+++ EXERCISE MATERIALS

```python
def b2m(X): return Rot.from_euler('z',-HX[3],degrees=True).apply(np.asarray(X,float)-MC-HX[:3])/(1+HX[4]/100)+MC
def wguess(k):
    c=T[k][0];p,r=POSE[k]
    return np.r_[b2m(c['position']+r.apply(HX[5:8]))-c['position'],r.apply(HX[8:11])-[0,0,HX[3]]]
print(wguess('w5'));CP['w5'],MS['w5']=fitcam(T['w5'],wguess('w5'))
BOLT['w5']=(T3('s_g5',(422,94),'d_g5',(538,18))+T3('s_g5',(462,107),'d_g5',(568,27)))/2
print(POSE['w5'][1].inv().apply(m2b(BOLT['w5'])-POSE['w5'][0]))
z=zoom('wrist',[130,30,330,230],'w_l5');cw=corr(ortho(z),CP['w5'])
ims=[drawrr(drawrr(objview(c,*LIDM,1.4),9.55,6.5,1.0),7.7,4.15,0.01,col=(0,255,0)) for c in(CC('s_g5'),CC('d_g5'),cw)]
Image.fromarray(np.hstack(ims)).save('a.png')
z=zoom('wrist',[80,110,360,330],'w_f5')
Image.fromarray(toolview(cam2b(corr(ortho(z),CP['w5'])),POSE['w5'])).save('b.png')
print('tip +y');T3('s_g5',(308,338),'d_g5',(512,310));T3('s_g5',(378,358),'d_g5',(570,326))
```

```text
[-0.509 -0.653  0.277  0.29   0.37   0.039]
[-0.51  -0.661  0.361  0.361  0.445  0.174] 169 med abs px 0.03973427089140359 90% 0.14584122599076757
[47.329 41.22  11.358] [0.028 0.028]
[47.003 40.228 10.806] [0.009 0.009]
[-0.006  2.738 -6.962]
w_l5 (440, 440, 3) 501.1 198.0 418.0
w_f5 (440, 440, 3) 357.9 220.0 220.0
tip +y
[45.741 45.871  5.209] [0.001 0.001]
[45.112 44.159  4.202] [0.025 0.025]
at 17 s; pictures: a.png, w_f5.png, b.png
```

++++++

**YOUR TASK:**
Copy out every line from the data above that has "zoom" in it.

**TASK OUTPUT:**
z=zoom('wrist',[130,30,330,230],'w_l5');cw=corr(ortho(z),CP['w5'])
z=zoom('wrist',[80,110,360,330],'w_f5')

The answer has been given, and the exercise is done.